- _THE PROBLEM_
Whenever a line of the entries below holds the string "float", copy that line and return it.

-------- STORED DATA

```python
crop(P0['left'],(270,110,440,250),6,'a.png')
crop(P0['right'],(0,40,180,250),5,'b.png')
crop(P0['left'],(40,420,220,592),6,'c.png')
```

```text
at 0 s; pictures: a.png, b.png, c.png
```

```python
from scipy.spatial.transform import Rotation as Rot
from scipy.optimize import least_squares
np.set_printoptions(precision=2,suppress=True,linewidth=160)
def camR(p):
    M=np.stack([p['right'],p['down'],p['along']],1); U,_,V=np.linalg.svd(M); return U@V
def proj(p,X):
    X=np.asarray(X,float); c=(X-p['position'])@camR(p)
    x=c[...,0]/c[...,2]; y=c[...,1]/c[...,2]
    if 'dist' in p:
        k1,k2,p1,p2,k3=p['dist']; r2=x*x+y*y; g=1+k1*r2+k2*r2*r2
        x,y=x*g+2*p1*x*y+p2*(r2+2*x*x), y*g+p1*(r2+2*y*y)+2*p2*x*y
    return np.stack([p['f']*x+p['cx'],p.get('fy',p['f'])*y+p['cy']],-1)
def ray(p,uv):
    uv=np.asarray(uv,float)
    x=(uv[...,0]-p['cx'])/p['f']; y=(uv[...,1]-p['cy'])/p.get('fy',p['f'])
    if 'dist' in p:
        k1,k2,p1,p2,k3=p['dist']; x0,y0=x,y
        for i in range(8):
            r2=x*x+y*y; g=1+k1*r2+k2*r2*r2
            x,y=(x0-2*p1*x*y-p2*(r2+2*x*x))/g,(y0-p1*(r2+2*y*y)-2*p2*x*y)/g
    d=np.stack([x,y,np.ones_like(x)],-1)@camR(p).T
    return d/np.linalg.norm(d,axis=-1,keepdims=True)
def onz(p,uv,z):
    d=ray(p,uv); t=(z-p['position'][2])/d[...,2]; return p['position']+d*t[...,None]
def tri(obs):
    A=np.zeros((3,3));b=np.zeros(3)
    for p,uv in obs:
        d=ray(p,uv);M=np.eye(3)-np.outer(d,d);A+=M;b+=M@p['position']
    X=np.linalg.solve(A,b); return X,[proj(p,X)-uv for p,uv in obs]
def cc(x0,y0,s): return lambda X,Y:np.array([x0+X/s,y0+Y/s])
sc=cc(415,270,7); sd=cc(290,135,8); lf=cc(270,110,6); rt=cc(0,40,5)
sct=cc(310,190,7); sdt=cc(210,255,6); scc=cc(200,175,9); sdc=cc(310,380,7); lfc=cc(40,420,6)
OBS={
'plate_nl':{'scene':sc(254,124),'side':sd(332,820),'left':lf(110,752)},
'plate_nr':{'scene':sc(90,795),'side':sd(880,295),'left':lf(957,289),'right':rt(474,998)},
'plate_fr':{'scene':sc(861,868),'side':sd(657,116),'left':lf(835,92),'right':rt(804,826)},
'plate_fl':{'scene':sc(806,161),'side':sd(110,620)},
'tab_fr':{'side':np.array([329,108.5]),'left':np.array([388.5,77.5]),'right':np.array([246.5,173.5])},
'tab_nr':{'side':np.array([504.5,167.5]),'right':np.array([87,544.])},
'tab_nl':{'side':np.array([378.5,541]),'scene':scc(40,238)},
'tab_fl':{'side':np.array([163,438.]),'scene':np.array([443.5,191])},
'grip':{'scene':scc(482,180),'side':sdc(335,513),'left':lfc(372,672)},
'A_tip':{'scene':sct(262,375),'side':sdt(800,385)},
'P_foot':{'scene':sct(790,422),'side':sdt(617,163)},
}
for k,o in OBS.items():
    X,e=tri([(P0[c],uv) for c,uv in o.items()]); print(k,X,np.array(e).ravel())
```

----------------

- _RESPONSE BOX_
    X=np.asarray(X,float); c=(X-p['position'])@camR(p)
    uv=np.asarray(uv,float)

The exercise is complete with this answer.